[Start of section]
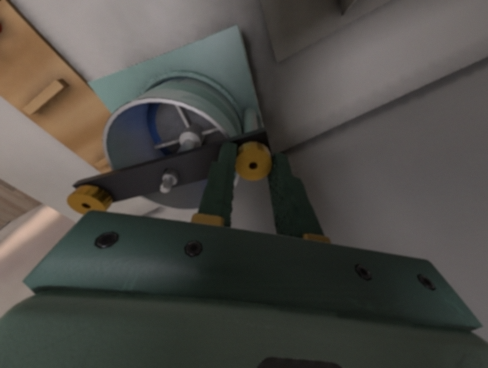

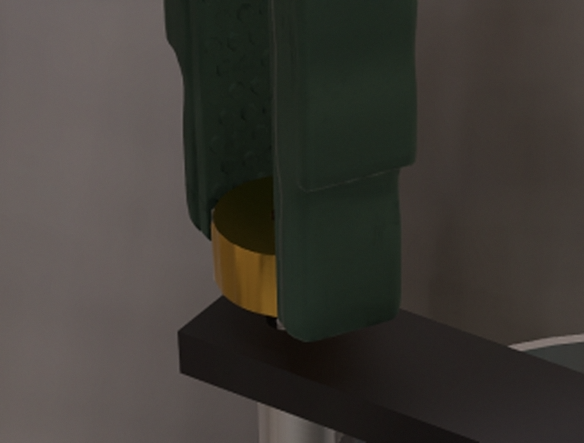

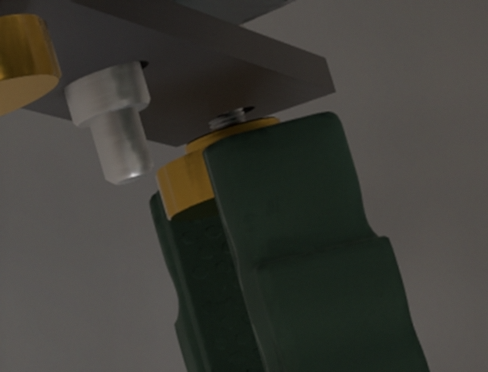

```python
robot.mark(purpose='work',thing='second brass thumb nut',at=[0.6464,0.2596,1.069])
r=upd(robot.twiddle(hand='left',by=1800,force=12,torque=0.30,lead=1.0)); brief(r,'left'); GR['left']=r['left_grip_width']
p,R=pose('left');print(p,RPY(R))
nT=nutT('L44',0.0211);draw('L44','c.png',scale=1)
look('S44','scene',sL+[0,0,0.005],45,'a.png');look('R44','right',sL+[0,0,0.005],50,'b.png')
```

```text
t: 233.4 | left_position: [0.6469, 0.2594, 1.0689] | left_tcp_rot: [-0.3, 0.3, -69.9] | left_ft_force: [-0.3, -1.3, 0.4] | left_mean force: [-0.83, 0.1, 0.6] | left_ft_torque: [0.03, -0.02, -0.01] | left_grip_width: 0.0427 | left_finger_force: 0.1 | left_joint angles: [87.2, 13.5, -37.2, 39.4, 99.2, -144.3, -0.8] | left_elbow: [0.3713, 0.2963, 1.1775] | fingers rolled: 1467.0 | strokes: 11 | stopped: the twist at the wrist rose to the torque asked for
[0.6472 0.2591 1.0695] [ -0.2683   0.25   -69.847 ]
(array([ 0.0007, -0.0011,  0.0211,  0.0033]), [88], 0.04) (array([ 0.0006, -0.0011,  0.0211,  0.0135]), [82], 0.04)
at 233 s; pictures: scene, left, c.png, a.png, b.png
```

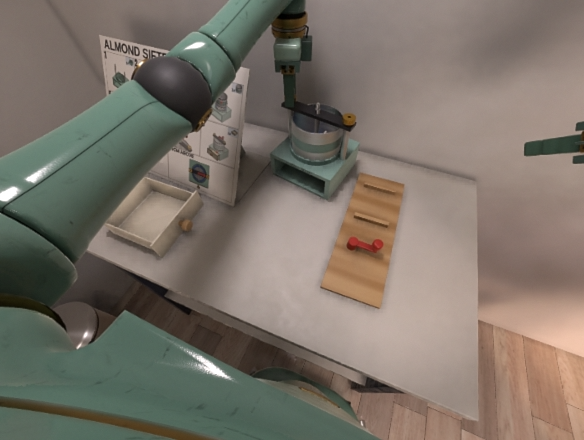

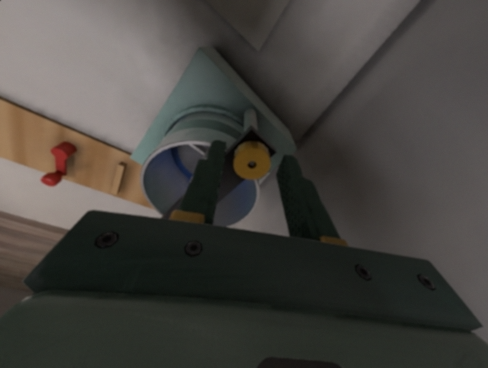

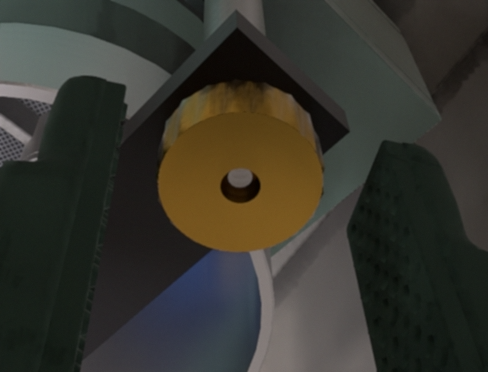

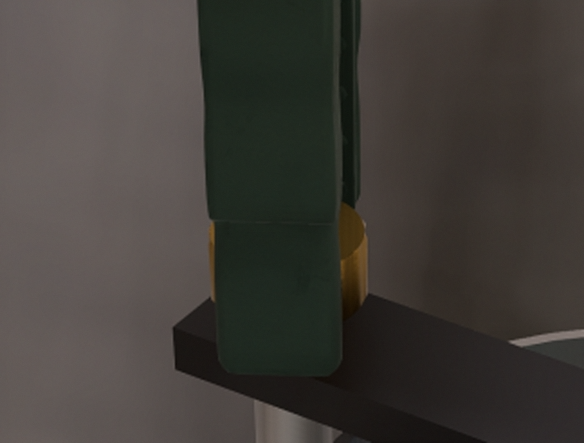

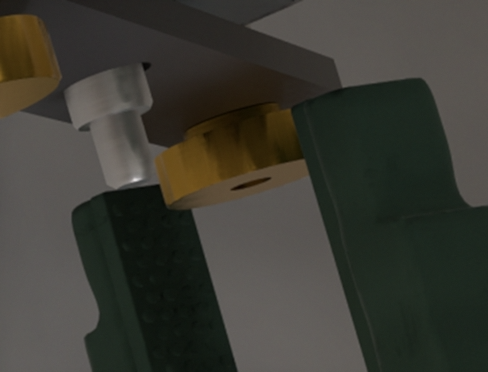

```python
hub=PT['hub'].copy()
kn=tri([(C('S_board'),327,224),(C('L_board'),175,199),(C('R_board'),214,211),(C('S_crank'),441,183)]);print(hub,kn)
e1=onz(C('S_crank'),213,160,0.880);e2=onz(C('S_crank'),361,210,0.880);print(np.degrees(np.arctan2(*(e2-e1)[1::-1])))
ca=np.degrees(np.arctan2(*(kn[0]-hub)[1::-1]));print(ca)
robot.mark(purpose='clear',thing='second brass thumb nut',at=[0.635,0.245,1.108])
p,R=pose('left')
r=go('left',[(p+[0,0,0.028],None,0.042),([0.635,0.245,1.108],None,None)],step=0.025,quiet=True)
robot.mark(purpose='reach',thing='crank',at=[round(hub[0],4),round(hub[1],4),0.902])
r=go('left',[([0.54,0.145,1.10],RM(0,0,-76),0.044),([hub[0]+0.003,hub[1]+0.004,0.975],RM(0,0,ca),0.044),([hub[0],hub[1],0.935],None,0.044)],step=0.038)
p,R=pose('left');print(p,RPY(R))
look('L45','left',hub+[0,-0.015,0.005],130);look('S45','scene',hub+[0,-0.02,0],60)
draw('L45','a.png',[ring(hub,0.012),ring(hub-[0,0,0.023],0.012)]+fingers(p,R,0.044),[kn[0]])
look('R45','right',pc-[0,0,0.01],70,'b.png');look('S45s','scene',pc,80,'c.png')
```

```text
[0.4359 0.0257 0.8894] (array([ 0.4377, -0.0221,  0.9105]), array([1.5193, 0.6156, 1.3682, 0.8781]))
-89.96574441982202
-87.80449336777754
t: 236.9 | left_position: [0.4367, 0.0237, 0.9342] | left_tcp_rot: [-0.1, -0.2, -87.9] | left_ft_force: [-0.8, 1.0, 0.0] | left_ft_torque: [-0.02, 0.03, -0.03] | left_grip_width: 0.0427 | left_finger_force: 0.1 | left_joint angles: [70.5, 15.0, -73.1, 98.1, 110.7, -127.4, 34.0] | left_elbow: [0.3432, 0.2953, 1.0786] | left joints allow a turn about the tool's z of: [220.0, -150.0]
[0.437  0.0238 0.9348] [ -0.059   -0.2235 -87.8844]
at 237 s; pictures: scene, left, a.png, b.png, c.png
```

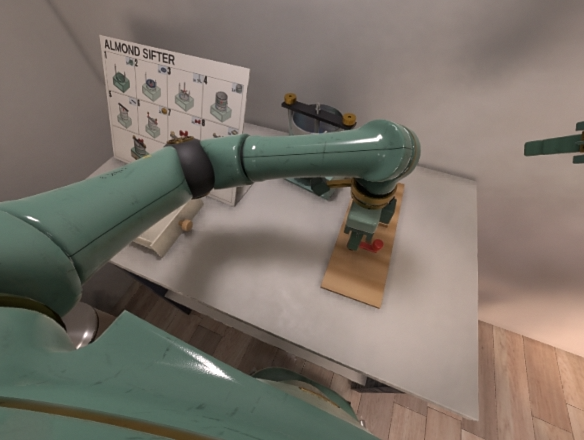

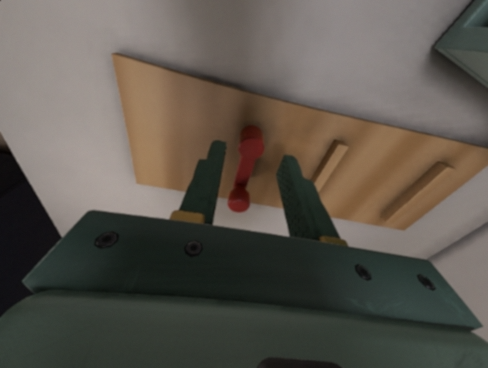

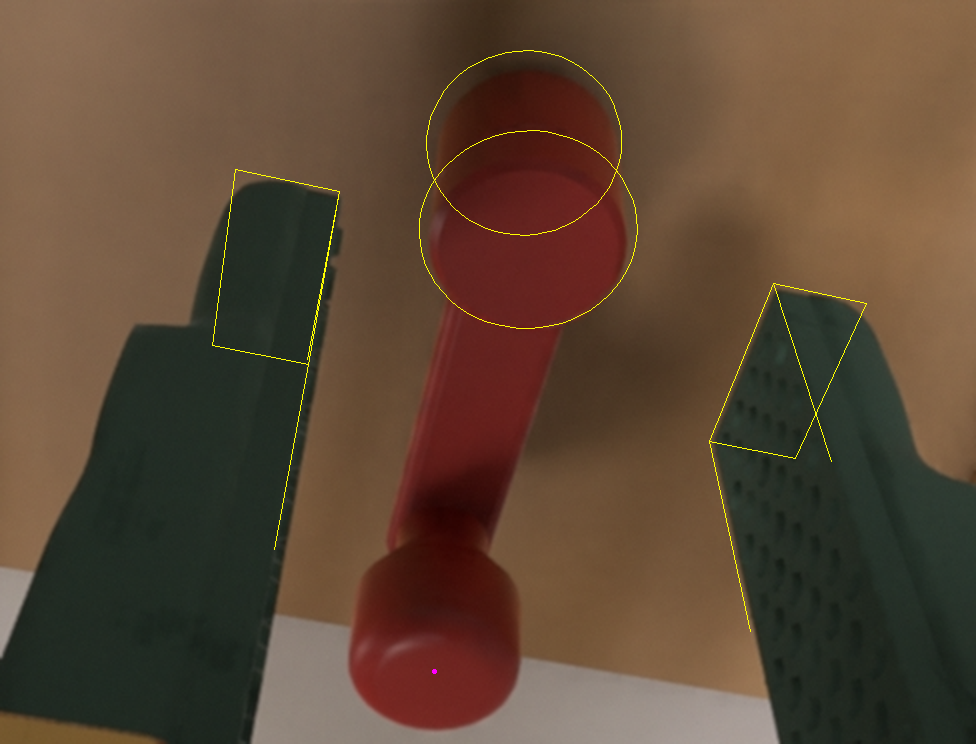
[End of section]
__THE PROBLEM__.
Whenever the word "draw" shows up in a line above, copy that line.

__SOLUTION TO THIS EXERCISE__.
nT=nutT('L44',0.0211);draw('L44','c.png',scale=1)
draw('L45','a.png',[ring(hub,0.012),ring(hub-[0,0,0.023],0.012)]+fingers(p,R,0.044),[kn[0]])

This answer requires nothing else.